In 1948, Palestinians comprised 70% of Palestine, owning 90% of privately held land. Displacement during the 1947-1949 conflict and the 1967 war increased Palestinian fragmentation. Legal systems, including the Oslo Accords, perpetuated discrimination, hindering Palestinian rights. Israeli policies restrict Palestinian movement, control territories, and deny refugees the right of return. Palestinians with Israeli citizenship face discriminatory laws, while those in the West Bank and Gaza are subject to military rule. The apartheid-like system includes unequal treatment based on legal status and geographic location.

Palestinians with Israeli citizenship experience limited rights compared to Israeli Jews, while those in East Jerusalem have residency but not citizenship. West Bank residents are under military rule, and Gazans are subject to Palestinian laws. This discriminatory regime, amounting to a crime against humanity, persists, denying millions of Palestinian refugees their right to return.

Restrictions on Movements

Since the mid-1990s, Israeli authorities have enforced a closure regime, severely limiting movement for millions of Palestinians in the West Bank and between the territories and Israel. This, coupled with restrictions on travel abroad, aims to isolate Palestinians, fostering Israeli dominance. Israel exerts control over all entry and exit points in the West Bank and governs travel routes to and from Gaza. Palestinians, except those in East Jerusalem with permanent residence rights, face obstacles traveling abroad through Israeli airports. Military forces can bar West Bank Palestinians from international travel based on undisclosed information, affecting activists and human rights defenders.

Gazans encounter significant hurdles traveling abroad due to Israeli and Egyptian restrictions at the Rafah crossing. Erezcrossing, controlled by Israel, demands permits rarely issued. Palestinians of Israeli nationality and East Jerusalem residents face discriminatory checks at Israeli airports. Movement within the Palestinian territories is challenging, dictated by Israeli considerations favoring settlements. A comprehensive closure system involves dirt roads, military barriers, and a lengthy wall/fence, isolating towns and villages. This wall, illegally built on Palestinian land, segregates communities in the West Bank, subjecting them to permits for daily activities.

Palestinians aged over fifty can generally move within the West Bank without permits, but the Israeli military “separation policy” hinders travel between the West Bank and Gaza. Palestinians must navigate a complex, arbitrary permit system, in contrast to the freedom enjoyed by Jewish settlers, Israeli citizens, and foreign nationals. This discriminatory regime perpetuates a sense of powerlessness and submission among Palestinians, impacting their daily lives.

Land and Property Confiscation

In 1948, Palestinians owned approximately 90 percent of Mandate Palestine’s privately owned land, while Jewish individuals and institutions held about 6.5 percent. Over the years, the State of Israel systematically seized land through discriminatory laws, aiming to dispossess and segregate Palestinians, particularly in strategic regions. This land acquisition policy, rooted in Judaization, targeted areas with significant Palestinian populations. Ongoing efforts focus on expelling Palestinians from the Negev, East Jerusalem, and Area C in the West Bank. Discriminatory planning and building regulations serve as tools for this strategy, reinforcing Judaization and control.

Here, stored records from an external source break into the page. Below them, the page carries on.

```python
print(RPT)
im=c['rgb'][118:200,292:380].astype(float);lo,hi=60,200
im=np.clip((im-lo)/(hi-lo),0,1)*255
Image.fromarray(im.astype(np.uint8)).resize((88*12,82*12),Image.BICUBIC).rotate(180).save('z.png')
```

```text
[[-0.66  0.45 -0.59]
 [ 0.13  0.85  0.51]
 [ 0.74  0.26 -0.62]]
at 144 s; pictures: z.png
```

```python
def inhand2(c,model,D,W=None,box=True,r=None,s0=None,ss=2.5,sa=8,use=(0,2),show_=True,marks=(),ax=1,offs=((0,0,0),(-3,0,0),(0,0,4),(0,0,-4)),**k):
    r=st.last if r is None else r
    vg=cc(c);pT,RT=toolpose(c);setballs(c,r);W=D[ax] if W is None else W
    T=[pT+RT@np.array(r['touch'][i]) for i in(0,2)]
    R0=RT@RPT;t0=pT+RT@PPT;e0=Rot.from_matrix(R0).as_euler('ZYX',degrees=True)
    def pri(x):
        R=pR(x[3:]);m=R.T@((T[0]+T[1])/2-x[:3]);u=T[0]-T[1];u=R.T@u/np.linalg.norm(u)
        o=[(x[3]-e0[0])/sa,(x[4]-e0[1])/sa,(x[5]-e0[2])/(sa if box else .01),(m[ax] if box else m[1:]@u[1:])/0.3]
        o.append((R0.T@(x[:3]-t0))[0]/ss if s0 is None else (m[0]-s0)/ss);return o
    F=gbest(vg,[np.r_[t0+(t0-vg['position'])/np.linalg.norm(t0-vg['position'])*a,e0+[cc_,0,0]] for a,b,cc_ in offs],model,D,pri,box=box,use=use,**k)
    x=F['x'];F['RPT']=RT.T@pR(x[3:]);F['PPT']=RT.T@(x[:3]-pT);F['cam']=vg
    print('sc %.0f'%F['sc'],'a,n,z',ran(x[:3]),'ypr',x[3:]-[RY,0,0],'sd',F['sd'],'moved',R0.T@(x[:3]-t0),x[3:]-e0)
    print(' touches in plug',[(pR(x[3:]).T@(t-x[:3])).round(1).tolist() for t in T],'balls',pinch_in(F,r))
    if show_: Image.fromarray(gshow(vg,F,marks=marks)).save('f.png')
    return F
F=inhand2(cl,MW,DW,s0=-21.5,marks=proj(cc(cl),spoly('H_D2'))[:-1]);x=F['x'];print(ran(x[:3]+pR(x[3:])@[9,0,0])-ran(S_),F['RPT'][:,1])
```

Key legislation facilitating land expropriation includes the Absentee Property Law (1950), the Land Acquisition Law (1953), and the British Lands (Acquisition for Public Purposes) Act (1943). Despite the annexation of East Jerusalem in 1967, these laws persist, enabling the transformation of Palestinian lands into state-owned property. The Absentee Property Law granted the state authority over lands, regardless of whether Palestinians became refugees or were internally displaced. A notable case is the destruction of Iqrit village in 1948, where residents were never allowed to return, showcasing the enforcement of this policy.

Post-1948, pre-existing Jewish property in East Jerusalem, under the Legal and Administrative Affairs Law amendment (1970), was transferred to the Israeli Public Custodian, favoring Jewish owners in compensation claims over Palestinian ones.Confiscation has also supported settlement expansion in Jerusalem. Jewish organizations, leveraging legal frameworks, file eviction claims against Palestinians, facilitating settler expansion into neighborhoods with Palestinian majorities.

This land expropriation has lasting consequences, denying Palestinians access to ancestral lands, perpetuating their isolation, and marking those with Israeli citizenship as a group with permanently diminished rights. The ongoing discriminatory legal apparatus continues to shape the land ownership landscape, reinforcing the systematic oppression and domination against Palestinians.

The Israeli Apartheid System: A Systematic Mechanism of Oppression and Discrimination

The Israeli apartheid system systematically oppresses and dominates Palestinians, both within Israel and the occupied Palestinian territories. This institutionalized system employs discriminatory laws, policies, and practices, violating the human rights of Palestinians and controlling virtually every aspect of their lives.

Established by successive Israeli governments since 1948 and intensified after the annexation of East Jerusalem in 1967, this apartheid system differentiates between various Palestinian groups. Regardless of the political party in power, Israel applies discriminatory laws to oppress and exclude Palestinians while favoring Jewish Israelis.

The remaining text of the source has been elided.